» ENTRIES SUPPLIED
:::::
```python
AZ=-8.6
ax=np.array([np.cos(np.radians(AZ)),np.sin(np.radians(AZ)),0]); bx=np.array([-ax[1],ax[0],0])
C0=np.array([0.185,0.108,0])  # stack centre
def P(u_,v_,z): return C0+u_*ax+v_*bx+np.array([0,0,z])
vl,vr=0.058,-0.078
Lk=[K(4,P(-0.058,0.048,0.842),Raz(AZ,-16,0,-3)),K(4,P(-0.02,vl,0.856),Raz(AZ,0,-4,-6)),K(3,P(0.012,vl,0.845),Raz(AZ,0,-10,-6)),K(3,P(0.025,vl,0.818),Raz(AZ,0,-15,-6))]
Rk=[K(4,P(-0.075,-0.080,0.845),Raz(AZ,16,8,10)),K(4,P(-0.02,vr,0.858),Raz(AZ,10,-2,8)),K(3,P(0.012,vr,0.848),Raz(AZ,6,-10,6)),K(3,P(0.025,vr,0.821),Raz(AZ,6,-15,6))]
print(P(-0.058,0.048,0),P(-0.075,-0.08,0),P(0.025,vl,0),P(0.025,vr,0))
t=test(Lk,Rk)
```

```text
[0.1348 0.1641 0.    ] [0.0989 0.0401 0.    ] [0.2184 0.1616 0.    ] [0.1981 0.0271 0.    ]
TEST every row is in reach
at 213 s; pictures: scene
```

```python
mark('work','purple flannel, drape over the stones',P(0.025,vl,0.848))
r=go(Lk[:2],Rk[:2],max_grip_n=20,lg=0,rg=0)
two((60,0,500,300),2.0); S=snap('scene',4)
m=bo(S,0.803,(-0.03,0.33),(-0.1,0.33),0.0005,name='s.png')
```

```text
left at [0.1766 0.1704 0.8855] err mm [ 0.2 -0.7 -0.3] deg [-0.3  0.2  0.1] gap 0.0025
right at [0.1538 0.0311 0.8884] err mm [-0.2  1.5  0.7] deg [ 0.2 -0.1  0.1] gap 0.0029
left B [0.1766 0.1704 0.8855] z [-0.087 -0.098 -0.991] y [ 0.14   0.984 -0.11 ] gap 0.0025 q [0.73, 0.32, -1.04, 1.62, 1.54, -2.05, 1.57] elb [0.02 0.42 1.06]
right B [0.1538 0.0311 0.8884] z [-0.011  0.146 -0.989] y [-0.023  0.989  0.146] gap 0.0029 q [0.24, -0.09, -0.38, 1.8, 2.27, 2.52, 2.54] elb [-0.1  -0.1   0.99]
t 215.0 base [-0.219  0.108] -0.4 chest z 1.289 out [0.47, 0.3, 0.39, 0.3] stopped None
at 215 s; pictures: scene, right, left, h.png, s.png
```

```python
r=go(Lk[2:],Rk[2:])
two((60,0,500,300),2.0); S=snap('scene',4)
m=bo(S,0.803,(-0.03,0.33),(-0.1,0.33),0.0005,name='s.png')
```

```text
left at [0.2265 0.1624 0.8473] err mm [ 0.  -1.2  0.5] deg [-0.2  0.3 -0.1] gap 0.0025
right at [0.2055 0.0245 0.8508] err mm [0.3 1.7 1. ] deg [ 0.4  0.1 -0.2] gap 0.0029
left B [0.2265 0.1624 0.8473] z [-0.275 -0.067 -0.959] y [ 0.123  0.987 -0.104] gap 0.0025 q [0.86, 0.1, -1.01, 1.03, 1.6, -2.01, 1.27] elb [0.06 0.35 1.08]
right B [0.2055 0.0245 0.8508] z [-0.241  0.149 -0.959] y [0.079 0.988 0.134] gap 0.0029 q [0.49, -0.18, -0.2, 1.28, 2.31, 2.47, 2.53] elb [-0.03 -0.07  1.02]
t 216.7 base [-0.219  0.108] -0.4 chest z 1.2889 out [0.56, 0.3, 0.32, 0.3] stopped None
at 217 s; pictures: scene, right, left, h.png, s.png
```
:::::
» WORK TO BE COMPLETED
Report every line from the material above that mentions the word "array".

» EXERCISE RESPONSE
ax=np.array([np.cos(np.radians(AZ)),np.sin(np.radians(AZ)),0]); bx=np.array([-ax[1],ax[0],0])
C0=np.array([0.185,0.108,0])  # stack centre
def P(u_,v_,z): return C0+u_*ax+v_*bx+np.array([0,0,z])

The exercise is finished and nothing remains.